With the president’s repeated public pressuring of owners to fire protesters in violation of the CBA, it could be argued that many of these protests are done, not just in response to racial tension, but in a concerted activity and effort of solidarity to the NFL Player’s union. Many of these “concerted activities” have blossomed with displays of solidarity among players and even with management. For example, Jerry Jones and the Dallas Cowboys marched out on the field and collectively took a knee as a show of solidarity as a player’s union, not as a display against police brutality or the mistreatment of black individuals in the country. Examples of these displays include taking a knee but also locking arms, or raising a fist. Regardless of the gesture, it can be argued that this activity is done under the umbrella of the NLRA of 1935 and under similar language found in the CBA of 2017 as “concerted activities for the purpose of collective bargaining or other mutual aid or protection.”
As you can see, what the NFL can do as it relates to the players and the anthem is complicated and it is actually a good step to see them meeting together to come up with solutions. The truth of the matter is if the NFLPA were to fight any limitations in court, they would have a more than decent shot of winning at the very least for the upcoming season and maybe even longer. So, it is good to see them discussing before this gets handled by a judge.
But one of the major problems with this debate, however, is it is being waged over 280 characters. As you can see, the question is not one that can really be answered in a tweet or even a well-crafted tweetstorm.
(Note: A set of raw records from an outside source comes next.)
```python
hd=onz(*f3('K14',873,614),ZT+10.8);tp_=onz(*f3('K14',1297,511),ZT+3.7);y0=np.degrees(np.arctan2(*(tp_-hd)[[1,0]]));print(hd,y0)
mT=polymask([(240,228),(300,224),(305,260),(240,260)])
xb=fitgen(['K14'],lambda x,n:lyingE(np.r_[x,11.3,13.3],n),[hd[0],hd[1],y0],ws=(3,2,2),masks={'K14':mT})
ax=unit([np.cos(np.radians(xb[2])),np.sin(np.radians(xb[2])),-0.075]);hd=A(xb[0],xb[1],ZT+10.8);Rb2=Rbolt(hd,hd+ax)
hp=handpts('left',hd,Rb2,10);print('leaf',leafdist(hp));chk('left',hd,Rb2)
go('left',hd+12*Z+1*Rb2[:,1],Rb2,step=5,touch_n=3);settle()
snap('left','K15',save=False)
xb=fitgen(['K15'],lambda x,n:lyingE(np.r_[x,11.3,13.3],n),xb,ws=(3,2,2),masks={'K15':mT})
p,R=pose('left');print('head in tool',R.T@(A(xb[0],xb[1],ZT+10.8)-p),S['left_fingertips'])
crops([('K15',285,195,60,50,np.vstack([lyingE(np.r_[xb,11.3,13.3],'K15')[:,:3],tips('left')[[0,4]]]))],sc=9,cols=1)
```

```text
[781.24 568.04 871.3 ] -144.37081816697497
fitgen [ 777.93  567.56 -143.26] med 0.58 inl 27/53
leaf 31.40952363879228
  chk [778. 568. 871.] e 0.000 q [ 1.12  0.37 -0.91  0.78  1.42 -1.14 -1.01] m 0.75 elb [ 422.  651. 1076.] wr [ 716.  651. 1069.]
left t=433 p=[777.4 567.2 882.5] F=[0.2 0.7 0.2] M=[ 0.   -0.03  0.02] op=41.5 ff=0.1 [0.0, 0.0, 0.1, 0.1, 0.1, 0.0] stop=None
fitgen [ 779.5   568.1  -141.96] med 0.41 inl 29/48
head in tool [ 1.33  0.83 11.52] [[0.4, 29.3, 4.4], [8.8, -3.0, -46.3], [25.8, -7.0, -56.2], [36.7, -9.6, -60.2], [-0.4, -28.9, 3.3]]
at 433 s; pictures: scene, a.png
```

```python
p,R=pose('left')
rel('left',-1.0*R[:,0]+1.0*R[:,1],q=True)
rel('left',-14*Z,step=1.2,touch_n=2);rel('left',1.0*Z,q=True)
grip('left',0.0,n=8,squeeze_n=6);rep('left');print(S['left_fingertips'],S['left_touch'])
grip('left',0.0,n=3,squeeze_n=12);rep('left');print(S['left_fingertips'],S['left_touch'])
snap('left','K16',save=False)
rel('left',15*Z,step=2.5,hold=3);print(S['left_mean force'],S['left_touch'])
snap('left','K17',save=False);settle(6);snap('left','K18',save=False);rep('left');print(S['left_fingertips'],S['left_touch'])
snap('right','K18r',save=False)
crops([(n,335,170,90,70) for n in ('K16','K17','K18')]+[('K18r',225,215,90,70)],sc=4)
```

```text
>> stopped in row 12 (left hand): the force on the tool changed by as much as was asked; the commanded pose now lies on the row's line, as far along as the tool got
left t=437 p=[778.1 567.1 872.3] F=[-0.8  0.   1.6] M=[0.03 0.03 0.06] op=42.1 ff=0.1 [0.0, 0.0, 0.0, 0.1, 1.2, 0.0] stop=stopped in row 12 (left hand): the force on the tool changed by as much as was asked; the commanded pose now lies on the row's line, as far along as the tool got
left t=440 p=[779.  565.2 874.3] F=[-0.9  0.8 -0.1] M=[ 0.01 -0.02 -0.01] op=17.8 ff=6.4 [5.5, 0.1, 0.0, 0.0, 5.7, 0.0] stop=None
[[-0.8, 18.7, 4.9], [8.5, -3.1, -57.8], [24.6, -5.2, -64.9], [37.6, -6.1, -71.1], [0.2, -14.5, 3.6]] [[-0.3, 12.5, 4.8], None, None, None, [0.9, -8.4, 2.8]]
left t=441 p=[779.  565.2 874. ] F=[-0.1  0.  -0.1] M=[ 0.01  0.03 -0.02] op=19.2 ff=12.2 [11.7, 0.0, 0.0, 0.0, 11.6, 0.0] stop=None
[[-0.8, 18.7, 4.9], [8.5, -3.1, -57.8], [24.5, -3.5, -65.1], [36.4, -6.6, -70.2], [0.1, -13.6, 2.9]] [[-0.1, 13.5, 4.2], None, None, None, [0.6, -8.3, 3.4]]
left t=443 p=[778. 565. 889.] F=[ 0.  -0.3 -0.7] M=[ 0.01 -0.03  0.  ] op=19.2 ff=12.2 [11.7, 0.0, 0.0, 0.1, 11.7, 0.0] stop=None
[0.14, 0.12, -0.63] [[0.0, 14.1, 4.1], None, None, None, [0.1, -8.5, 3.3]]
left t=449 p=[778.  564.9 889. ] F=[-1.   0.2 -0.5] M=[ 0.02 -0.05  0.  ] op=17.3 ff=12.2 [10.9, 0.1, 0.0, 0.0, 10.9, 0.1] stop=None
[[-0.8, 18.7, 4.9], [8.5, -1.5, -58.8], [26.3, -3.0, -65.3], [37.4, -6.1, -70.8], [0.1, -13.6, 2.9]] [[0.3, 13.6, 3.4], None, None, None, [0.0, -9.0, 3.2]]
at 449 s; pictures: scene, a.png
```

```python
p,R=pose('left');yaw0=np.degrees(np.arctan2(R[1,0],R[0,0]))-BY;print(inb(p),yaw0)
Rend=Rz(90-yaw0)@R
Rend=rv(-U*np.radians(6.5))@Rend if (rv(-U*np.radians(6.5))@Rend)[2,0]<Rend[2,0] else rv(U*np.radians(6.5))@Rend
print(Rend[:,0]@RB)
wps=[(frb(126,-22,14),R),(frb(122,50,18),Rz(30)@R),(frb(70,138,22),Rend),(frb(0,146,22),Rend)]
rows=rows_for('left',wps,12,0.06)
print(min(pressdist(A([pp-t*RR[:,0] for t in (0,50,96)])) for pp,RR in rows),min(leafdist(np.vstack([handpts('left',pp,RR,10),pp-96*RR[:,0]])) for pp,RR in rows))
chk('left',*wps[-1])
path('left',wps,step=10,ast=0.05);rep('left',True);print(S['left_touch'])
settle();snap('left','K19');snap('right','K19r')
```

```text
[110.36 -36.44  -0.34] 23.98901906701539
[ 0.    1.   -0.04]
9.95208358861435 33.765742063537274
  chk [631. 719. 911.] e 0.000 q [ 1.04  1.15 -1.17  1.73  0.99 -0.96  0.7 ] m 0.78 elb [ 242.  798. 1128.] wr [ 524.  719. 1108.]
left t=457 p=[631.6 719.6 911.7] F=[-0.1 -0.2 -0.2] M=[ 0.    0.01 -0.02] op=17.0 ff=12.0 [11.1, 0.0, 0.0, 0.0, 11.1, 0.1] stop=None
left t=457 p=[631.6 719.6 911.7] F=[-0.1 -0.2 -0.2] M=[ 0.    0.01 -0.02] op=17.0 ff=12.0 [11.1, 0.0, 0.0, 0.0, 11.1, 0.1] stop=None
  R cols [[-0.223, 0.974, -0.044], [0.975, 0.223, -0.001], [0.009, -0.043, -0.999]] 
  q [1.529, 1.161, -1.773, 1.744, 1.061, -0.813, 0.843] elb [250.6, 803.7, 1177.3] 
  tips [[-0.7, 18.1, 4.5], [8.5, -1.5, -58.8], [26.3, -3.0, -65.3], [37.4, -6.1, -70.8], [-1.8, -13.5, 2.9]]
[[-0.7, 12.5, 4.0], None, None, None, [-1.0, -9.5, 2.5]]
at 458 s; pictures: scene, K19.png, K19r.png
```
But unfortunately the question can be done in such a succinct manner and we have become a people that want the answer to be as succinct as the question. My advice to many, and this is not related to just this problem, is to look at questions that are posted in 280 characters and take some time to figure out the nuances that make it so complicated. Because as one world leader once said about something he thought he could solve immediately, “who knew it could be so complicated.”